L
es écrits de George Orwell appartiennent maintenant au domaine public, comme en fait foi la multiplication des versions de ses romans publiées depuis une année. L’histoire de La ferme des animaux est connue. Dans une exploitation agricole britannique, les bêtes se rebellent et chassent le paysan qui les exploite et les maltraite. Ils établissent une république où quadrupèdes et volatiles sont tous égaux. L’utopie s’essouffle rapidement. Les cochons dictent des règles de plus en plus sévères, avant de carrément imposer leur dictature.
Au moment de sa publication, la fable ciblait ouvertement l’Union des Républiques socialistes soviétiques. Soixante-quinze ans plus tard, l’empire communiste s’est dissout, mais restent, un peu partout sur Terre, des élections truquées, l’obscurantisme religieux, la culture du bannissement ou la justice expéditive sur les réseaux sociaux. Ces phénomènes témoignent d'un monde où les fondements de la démocratie demeurent fragiles. Cette reprise, écourtée mais fidèle, a le mérite d’inviter à la redécouverte d’un pamphlet qui est, malheureusement, toujours pertinent.

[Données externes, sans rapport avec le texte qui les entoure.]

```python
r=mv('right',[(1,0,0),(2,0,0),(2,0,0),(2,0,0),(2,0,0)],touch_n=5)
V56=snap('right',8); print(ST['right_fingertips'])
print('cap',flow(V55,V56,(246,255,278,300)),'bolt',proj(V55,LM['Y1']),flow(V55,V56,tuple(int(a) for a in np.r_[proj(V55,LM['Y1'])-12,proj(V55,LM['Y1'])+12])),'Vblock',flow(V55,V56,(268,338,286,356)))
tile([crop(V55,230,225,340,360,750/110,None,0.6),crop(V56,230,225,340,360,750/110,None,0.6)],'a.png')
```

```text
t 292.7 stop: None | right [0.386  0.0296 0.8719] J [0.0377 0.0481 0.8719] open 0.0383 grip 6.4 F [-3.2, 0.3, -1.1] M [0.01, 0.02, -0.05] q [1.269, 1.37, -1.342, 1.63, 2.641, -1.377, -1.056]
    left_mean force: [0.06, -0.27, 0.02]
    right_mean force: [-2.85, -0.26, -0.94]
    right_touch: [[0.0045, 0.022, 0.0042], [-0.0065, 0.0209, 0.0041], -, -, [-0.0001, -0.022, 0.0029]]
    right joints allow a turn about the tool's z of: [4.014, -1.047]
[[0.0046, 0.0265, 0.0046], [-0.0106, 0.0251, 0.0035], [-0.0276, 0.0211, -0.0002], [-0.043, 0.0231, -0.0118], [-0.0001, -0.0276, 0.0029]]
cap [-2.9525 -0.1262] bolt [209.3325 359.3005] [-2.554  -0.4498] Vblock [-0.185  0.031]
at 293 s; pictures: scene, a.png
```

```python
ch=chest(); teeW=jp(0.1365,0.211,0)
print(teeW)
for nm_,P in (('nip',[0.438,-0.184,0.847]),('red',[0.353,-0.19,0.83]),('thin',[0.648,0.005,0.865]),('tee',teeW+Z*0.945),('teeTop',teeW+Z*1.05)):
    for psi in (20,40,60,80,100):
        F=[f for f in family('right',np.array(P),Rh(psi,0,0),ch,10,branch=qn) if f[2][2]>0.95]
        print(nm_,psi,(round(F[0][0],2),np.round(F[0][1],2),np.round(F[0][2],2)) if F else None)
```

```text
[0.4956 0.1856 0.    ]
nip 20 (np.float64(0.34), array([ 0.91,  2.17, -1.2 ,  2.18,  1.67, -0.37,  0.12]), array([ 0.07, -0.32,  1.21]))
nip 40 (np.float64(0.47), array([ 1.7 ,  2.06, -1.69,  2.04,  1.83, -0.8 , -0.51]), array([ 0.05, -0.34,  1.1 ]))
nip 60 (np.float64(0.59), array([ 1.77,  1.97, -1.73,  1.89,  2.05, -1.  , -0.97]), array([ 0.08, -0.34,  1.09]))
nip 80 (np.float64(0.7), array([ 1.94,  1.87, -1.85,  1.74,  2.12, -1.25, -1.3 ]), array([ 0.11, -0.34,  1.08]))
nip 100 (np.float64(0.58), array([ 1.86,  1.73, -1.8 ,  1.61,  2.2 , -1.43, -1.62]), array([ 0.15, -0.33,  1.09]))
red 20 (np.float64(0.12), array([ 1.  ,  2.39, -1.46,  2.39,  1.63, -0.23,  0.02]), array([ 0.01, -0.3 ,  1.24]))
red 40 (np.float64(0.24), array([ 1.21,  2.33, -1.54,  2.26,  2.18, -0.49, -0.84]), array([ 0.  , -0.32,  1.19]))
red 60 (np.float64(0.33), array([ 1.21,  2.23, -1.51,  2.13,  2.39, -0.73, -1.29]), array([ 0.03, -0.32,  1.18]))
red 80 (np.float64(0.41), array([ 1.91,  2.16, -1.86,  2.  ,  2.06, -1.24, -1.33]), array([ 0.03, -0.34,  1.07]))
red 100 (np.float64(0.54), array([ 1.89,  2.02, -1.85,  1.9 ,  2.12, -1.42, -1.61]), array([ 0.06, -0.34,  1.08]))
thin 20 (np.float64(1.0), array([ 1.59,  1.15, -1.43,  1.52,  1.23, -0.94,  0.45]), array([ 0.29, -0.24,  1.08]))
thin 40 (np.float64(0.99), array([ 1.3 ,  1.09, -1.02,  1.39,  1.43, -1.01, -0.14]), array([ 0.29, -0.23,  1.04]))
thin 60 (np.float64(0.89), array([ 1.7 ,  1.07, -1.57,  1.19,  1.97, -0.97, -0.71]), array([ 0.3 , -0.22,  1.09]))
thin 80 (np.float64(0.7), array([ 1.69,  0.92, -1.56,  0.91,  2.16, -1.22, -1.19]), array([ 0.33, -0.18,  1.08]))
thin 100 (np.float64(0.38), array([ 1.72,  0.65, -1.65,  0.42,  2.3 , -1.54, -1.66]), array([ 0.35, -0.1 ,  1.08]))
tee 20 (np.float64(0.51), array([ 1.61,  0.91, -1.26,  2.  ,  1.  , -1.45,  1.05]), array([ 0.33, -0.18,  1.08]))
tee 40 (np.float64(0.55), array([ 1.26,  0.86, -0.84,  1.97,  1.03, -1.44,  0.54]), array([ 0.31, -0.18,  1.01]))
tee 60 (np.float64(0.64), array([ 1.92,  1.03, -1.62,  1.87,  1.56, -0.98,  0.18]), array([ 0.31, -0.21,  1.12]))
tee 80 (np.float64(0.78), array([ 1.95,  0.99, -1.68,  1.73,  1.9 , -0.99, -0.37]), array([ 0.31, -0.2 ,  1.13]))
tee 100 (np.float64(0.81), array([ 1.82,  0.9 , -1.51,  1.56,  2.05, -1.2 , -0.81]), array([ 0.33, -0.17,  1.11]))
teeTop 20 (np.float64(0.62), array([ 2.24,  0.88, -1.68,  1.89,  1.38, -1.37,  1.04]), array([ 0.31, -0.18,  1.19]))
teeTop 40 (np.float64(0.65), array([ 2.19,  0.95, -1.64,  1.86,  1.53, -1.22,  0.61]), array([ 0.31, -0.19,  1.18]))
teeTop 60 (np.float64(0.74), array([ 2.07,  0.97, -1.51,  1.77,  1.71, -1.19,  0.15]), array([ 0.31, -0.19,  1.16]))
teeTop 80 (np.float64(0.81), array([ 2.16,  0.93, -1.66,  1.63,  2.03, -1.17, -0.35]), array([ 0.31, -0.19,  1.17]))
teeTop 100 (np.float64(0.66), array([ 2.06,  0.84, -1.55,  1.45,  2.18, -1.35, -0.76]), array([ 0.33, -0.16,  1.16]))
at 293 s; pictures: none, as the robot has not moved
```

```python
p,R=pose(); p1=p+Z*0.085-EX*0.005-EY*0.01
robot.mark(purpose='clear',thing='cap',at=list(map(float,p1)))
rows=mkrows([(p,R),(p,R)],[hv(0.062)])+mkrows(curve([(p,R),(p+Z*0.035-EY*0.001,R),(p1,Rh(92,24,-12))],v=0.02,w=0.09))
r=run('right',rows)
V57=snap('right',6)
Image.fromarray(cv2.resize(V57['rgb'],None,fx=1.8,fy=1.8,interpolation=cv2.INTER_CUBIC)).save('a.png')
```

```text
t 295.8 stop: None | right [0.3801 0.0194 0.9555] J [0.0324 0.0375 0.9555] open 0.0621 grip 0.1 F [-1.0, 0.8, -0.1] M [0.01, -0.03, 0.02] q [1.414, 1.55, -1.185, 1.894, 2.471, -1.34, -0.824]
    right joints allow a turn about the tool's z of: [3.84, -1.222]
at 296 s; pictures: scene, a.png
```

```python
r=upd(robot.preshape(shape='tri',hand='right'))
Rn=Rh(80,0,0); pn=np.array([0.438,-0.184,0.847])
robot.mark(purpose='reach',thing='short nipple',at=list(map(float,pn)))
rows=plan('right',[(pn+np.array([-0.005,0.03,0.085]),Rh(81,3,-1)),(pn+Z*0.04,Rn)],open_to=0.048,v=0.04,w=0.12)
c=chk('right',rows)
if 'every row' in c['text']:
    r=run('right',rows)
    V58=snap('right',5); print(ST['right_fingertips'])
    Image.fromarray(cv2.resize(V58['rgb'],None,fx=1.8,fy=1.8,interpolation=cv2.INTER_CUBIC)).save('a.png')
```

Étant donné la quasi-absence de dialogues et de phylactères et à peine deux ou trois dessins par page, le projet a davantage l’allure d’un album illustré que d’une bande dessinée. Le Brésilien transpose le texte de façon très picturale ; ses coups de pinceau, bien visibles, traduisent une forme d’empressement ou encore de détermination. Certains motifs en deviennent presque abstraits. En porte-à-faux avec un propos plutôt sombre, il propose des couleurs claires ; la plupart des vaches, poules et moutons pourraient d’ailleurs figurer dans un livre pour enfants.
L’enfer étant pavé de bonnes intentions, ce récit n’en est certainement pas à sa dernière adaptation.
La fièvre des adaptations et reprises des œuvres classiques s'est emparée de la bande dessinée.
Faut-il y voir le désir d'élargir l'audience de la littérature ?
Ou bien une certaine facilité à s'appuyer sur des histoires éprouvées ?
Comme il est dit dans la chronique BDGEST ci-dessus, cet album n'est pas une bande dessinée mais un objet pictural proche du roman illustré.
Pas du tout convaincu par cette démarche.